= Claire Haworth =

Claire Haworth is a reader in behavioural genetics and co-director of the Dynamic Genetics Lab at the University of Bristol.

== Education ==
Haworth graduated from the University of Oxford with a degree in experimental psychology. She completed her MSc and PhD at King's College London.

== Career ==
Haworth received two funded fellowships following her PhD; an interdisciplinary fellowship from the Medical Research Council and Economic and Social Research Council, and a research fellowship from the British Academy. She worked in academic positions at King's College London and the University of Warwick. In 2015 she joined the University of Bristol.

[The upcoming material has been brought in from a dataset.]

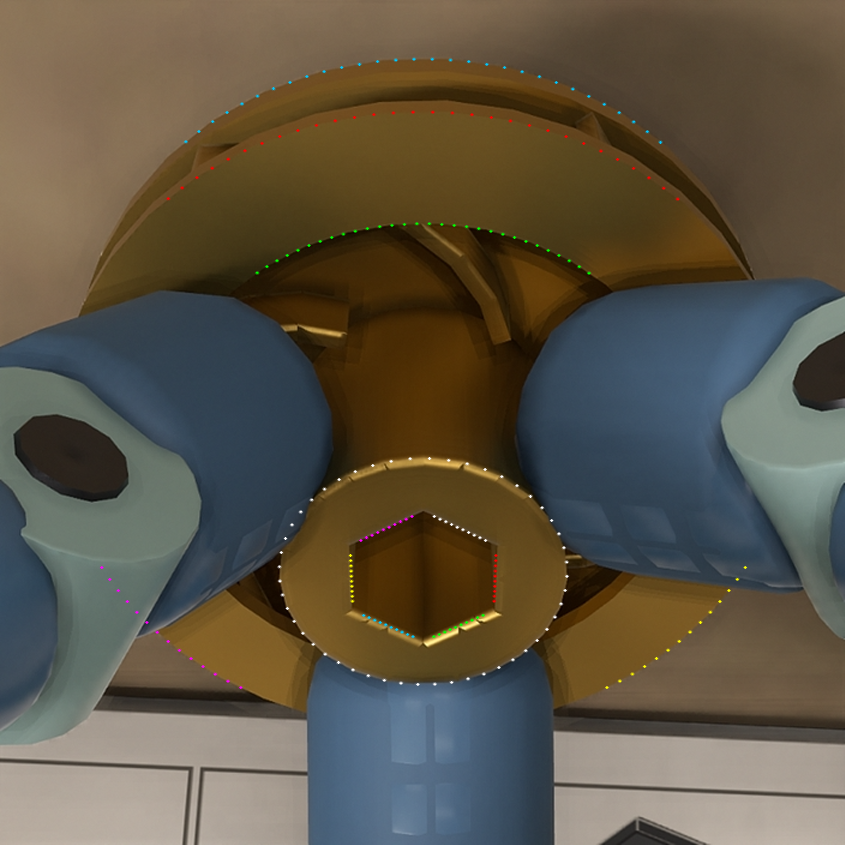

Haworth has contributed expert opinion to BBC documentaries, and has appeared on the BBC Radio 4 programme Woman's Hour, as well as Sky News and BBC World Service.

Her research interests are in the influence of genes and environment in human lives.

=== Awards ===
Haworth was awarded the British Psychological Society's Spearman Medal in 2017 for outstanding published work in psychology. She was joint winner that year with Dr Rachael Jack of the University of Glasgow. Haworth was nominated for the prize by Professor Chris Jarrold, Head of the School of Experimental Psychology at the University of Bristol.

She was awarded the Philip Leverhulme Prize in Psychology in 2018.